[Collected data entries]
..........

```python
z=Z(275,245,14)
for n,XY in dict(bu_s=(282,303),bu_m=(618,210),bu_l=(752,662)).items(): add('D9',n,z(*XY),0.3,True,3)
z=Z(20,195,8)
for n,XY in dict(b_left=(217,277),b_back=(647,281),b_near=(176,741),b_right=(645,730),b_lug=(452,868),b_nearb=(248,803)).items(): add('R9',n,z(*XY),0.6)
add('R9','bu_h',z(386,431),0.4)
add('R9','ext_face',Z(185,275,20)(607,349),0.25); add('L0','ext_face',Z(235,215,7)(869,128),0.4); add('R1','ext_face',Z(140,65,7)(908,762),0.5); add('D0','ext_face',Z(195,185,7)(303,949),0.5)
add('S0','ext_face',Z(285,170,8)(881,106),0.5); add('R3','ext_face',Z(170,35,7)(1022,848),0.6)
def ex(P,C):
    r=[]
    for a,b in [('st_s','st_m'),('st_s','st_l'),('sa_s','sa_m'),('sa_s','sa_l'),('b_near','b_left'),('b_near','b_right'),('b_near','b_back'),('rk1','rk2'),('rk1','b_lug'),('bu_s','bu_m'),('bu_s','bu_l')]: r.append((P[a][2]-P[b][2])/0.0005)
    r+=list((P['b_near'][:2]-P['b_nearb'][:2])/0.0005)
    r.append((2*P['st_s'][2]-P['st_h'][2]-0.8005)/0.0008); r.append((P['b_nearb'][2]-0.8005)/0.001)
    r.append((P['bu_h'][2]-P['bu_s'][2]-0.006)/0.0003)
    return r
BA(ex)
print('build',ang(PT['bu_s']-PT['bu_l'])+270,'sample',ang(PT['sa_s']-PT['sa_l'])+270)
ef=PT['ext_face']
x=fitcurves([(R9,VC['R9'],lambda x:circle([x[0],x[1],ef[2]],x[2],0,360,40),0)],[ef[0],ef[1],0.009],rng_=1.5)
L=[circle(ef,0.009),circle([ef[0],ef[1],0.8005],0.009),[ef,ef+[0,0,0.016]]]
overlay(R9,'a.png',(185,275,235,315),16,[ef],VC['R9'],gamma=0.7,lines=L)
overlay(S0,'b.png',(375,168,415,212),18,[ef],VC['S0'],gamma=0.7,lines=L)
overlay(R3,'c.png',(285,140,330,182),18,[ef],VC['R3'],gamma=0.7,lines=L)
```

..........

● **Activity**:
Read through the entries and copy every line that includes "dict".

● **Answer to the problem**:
for n,XY in dict(bu_s=(282,303),bu_m=(618,210),bu_l=(752,662)).items(): add('D9',n,z(*XY),0.3,True,3)
for n,XY in dict(b_left=(217,277),b_back=(647,281),b_near=(176,741),b_right=(645,730),b_lug=(452,868),b_nearb=(248,803)).items(): add('R9',n,z(*XY),0.6)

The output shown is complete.